You can't rely upon the behavior as a portable one. But for a given compiler and architecture it targets, you probably could rely on what you discover about it to remain in future editions of that same compiler with the same target.



To give another example, sizeof(signed char) == 1 and this is portable. But "1" here means "one byte" and a byte is NOT portable. A byte must be addressable and it must be large enough to hold any of the basic character set used at run-time. But the number of bits is implementation defined. Suppose you are using unicode (the 16-bit variety of it) as the basic character set used at run-time? Then 'signed char' would have to be large enough to hold any of the unicode characters. Which is a lot larger than 8 bits in size. (Most implementations would instead define the unicode character set as a "wide character". But this doesn't mean they have to do so.) Suppose this were on an old PDP-10, from DEC? That is a 36 bit machine and it would store (5) 7-bit characters in its addressable word. Either a C compiler would have to waste the entire 36 bits for a single "signed char" (in keeping with addressability) or else it would have to fabricate a pseudo-addressing scheme that allowed addressable access to any of the five 7-bit characters within a 36-bit word. The implementation I saw used the latter method and continued packing characters. But here, a "byte" would now mean 7 bits. Not 8. And the range would be correspondingly less.

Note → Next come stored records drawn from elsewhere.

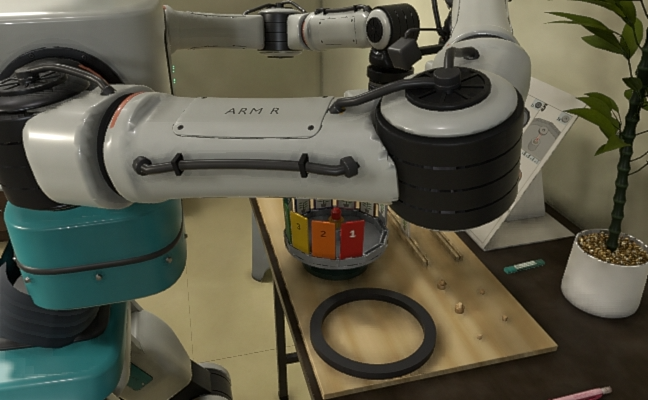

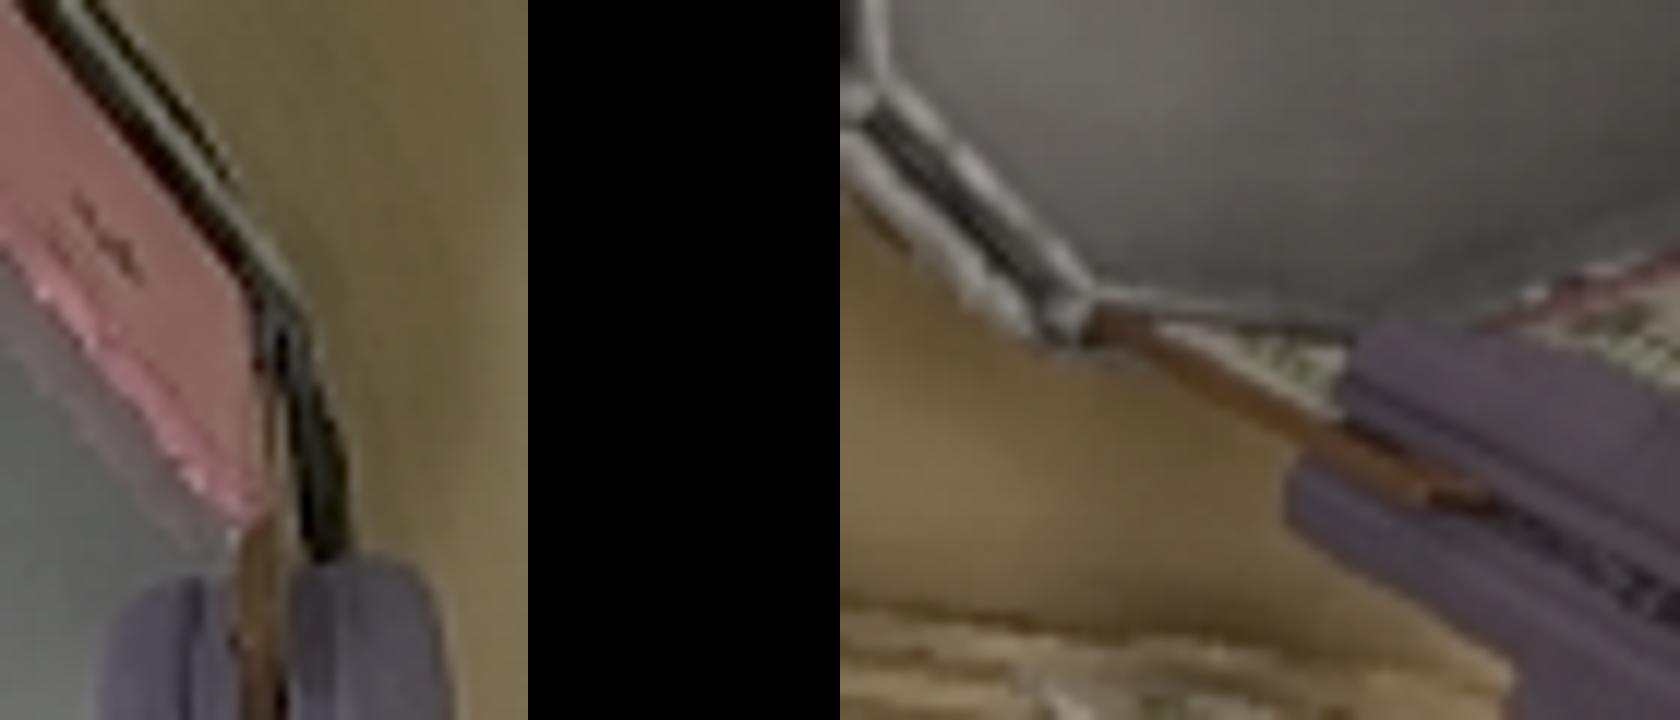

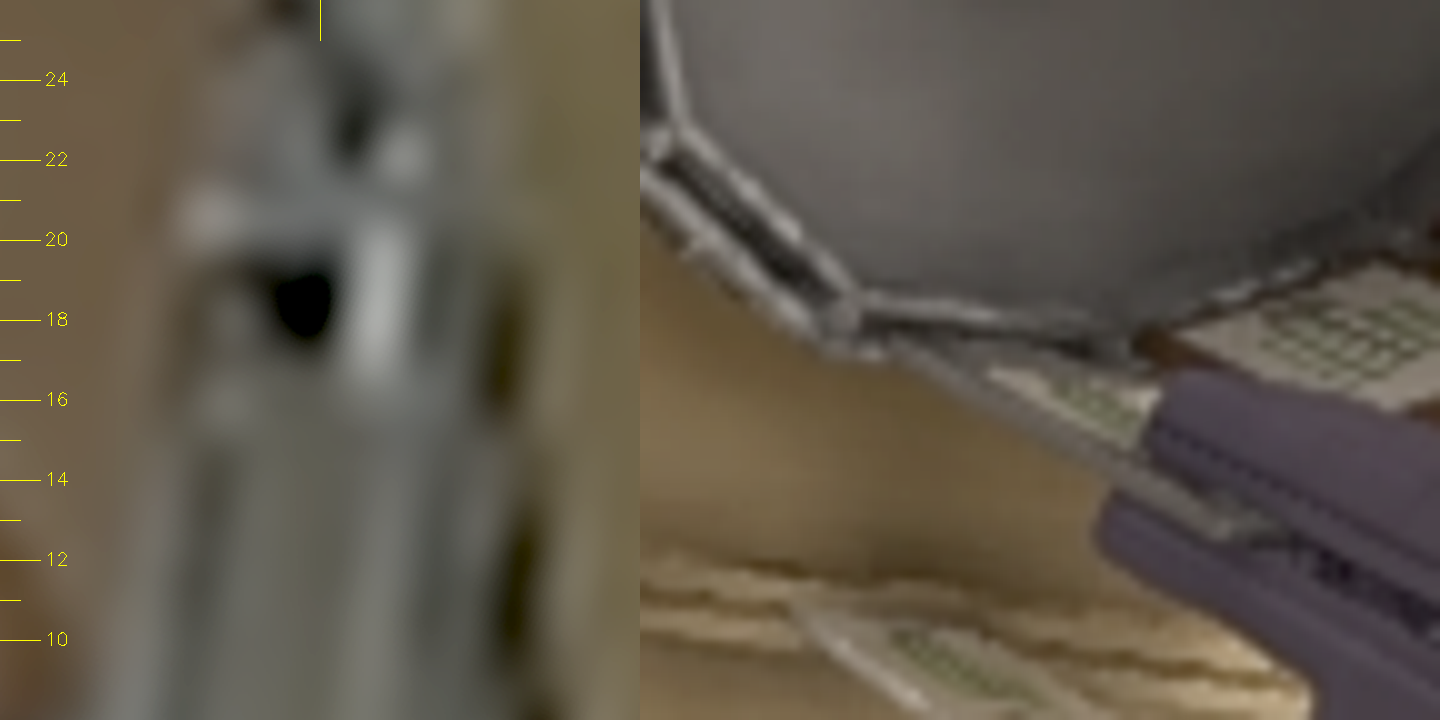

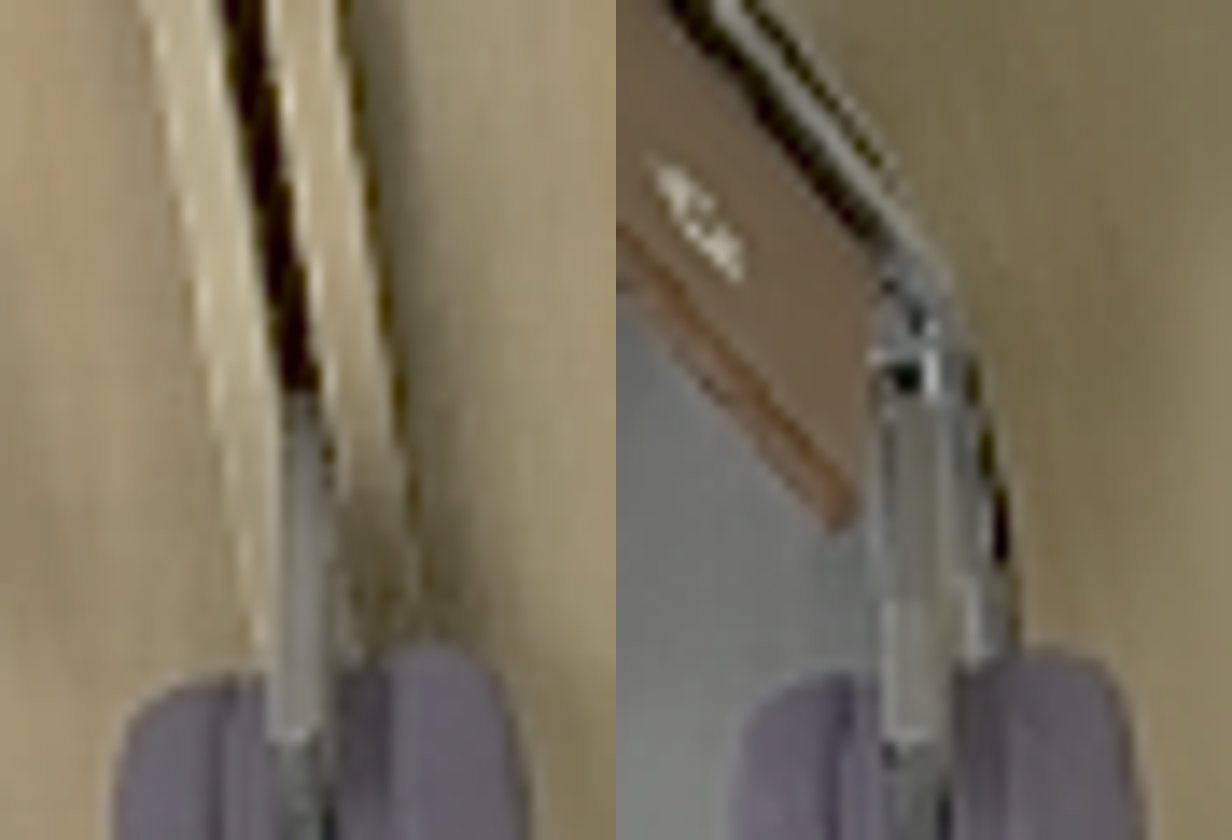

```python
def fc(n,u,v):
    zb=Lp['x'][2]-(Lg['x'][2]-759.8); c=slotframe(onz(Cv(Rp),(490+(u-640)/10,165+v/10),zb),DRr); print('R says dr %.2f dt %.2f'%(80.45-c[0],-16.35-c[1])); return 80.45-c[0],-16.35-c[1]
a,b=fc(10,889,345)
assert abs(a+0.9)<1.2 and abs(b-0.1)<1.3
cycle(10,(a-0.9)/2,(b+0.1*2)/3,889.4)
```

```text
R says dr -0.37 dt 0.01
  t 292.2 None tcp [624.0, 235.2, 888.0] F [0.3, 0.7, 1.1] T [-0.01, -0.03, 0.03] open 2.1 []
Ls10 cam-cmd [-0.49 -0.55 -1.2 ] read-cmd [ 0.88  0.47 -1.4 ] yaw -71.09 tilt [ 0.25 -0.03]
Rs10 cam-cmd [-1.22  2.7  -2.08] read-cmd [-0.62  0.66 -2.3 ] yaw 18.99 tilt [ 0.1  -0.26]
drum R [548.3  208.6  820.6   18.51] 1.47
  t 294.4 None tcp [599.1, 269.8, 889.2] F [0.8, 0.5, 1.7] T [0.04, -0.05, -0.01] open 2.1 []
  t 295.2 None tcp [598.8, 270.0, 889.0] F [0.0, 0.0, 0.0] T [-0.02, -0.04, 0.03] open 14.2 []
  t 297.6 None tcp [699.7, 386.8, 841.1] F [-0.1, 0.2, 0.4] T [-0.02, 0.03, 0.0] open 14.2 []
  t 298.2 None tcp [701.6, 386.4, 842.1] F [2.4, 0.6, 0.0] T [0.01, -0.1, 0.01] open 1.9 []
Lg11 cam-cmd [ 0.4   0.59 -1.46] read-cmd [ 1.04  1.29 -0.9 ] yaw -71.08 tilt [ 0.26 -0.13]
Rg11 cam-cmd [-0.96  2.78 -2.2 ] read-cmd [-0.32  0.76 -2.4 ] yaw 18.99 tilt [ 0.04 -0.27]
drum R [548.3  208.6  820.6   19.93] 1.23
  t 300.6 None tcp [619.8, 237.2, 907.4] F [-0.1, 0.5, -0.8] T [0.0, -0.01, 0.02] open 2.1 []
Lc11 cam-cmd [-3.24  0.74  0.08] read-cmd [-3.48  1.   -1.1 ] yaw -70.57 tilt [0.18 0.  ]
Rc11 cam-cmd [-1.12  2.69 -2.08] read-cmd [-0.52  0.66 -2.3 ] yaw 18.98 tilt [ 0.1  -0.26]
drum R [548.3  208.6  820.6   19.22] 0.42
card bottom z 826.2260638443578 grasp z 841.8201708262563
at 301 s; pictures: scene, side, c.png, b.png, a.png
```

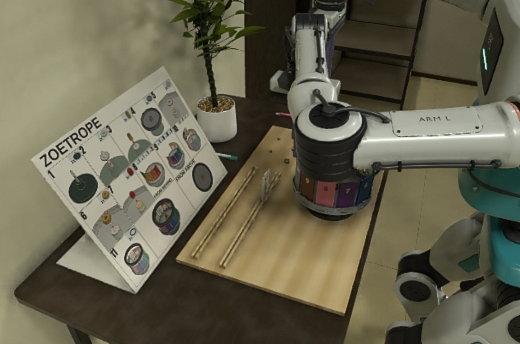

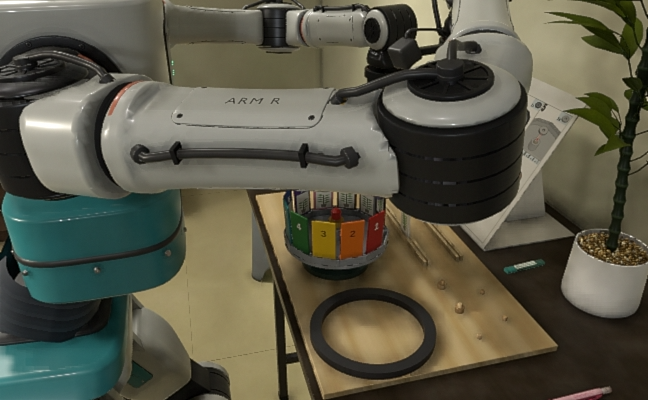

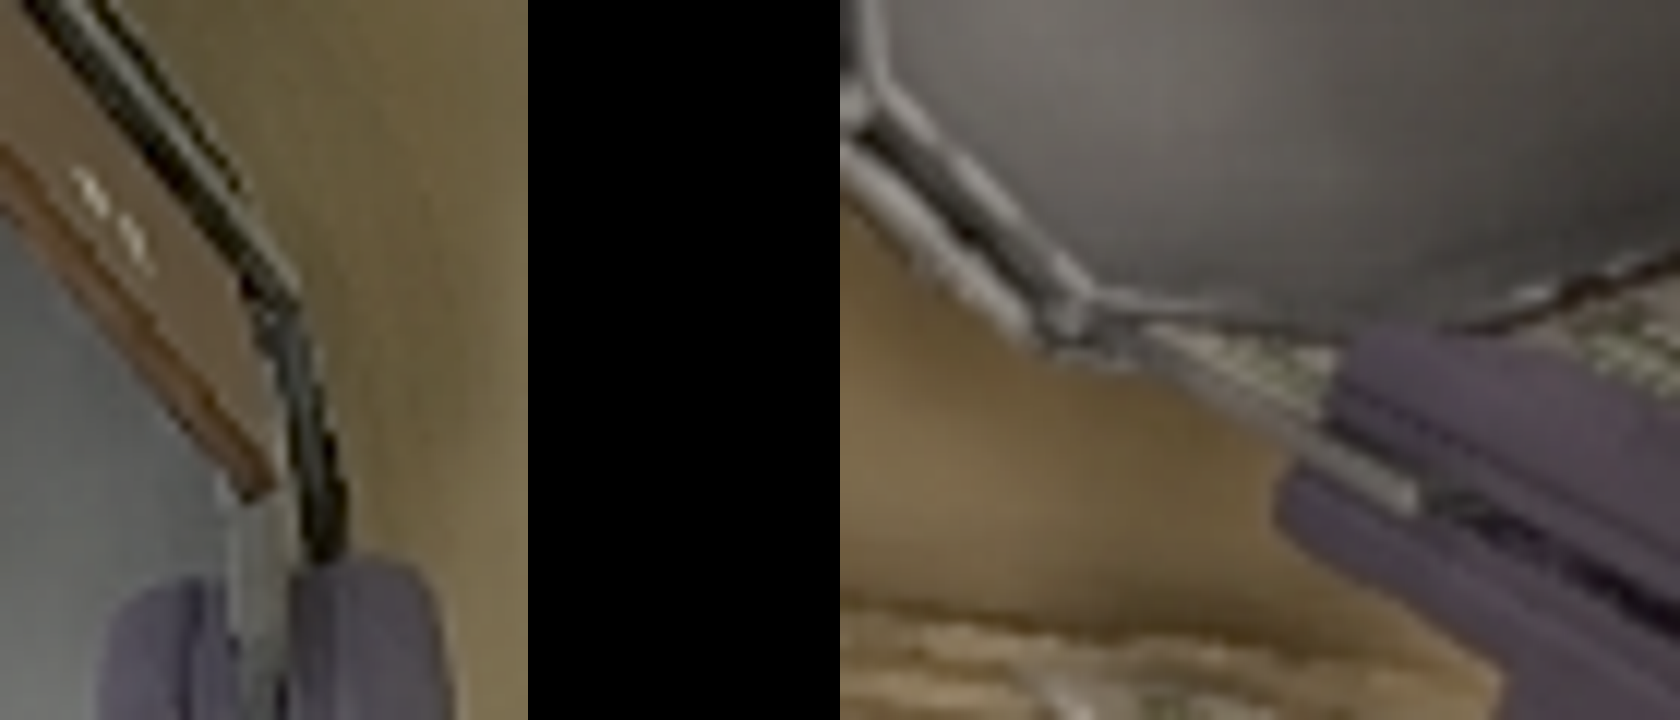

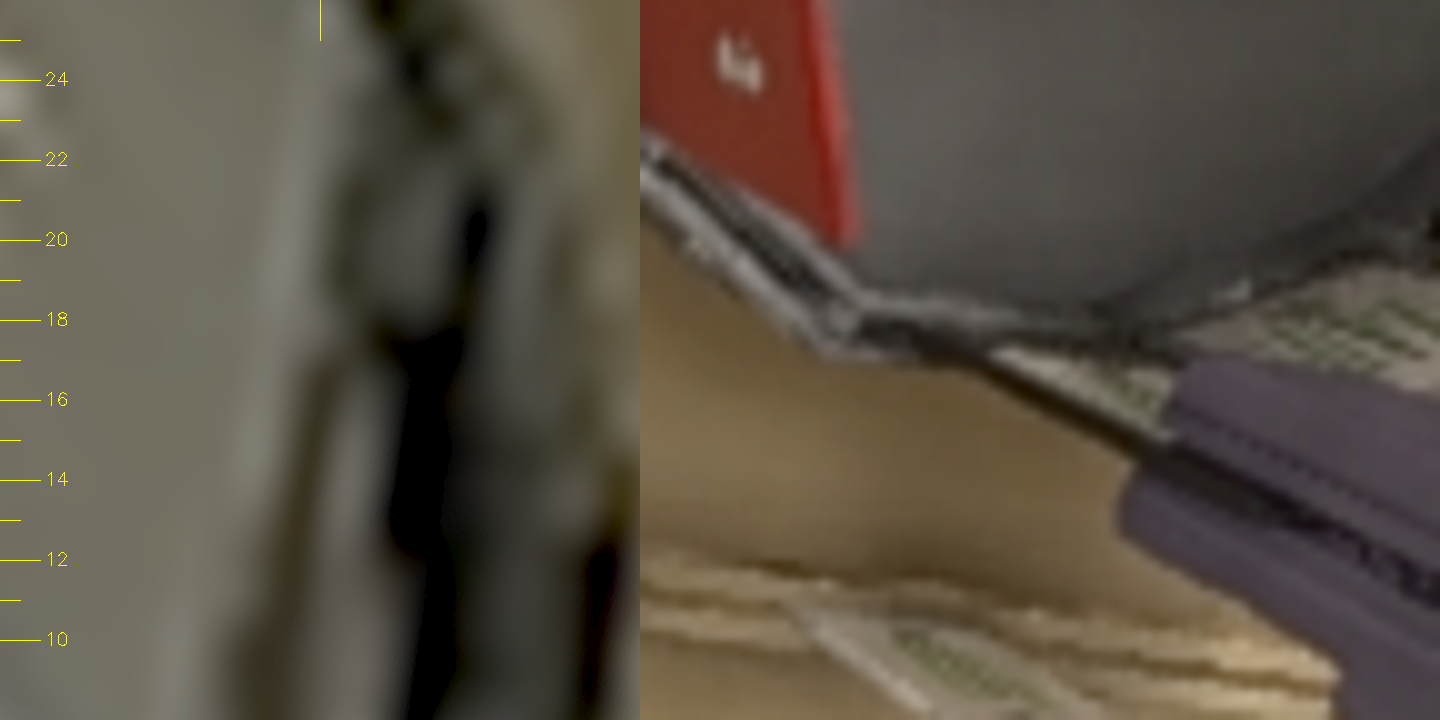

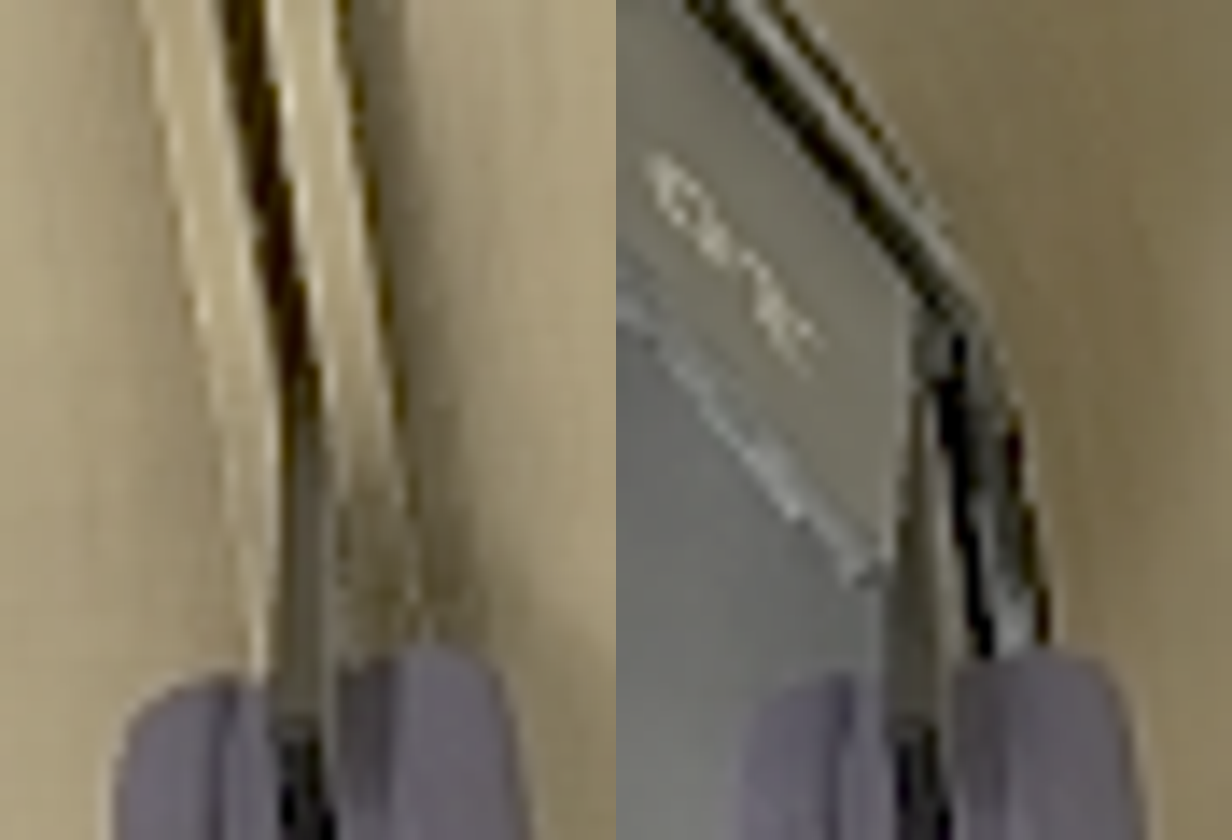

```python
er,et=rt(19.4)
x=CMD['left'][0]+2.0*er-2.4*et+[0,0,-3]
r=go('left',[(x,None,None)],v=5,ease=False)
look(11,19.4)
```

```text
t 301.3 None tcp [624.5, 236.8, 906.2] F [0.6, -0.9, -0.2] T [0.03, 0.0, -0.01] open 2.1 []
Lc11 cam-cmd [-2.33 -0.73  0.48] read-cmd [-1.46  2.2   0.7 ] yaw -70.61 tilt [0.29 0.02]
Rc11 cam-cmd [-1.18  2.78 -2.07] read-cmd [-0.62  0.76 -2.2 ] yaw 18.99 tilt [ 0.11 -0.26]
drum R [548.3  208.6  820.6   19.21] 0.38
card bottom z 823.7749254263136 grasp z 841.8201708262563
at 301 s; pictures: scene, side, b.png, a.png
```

In common practice with C, though, adding 1 to 1111111 produces 10000000 (binary.) Since that fits in 8 bits and most practical C compilers use 'signed char' of 8 bits in size, that is what gets stored back. But since the upper most bit is set and since in signed values that is interpreted as a negative value, the answer is usually going to be -128, or (c).
jessica
2016-07-22 06:51:29 UTC
Earlier than u be trained C++, u will have to be aware of the C lang. If u recognize C lang, then learning any comp lang will turns into very handy. B`cos C is the mummy language of computers. Headquartered on C many other lang r developed. So u learning from C lang & then go 4 different lang.
Wertle Woo
2012-06-24 07:03:44 UTC
Disregard everyone except peteams. He is right. Everyone else is a moron who has no business answering a question they don't know the answer to. The answer is -128.



EDIT: Okay, listen to others if you want to get the question wrong. Not my problem.
Gardner
2012-06-24 03:48:30 UTC
ch++ means add 1 then evaluate the value of the variable. So in this case it would be a, 128.
Parikshit Singh
2012-06-24 03:50:19 UTC
you can try search on google

or go to Wikipedia site

i think it may help you

sorry for this answer i cannot explain this to you.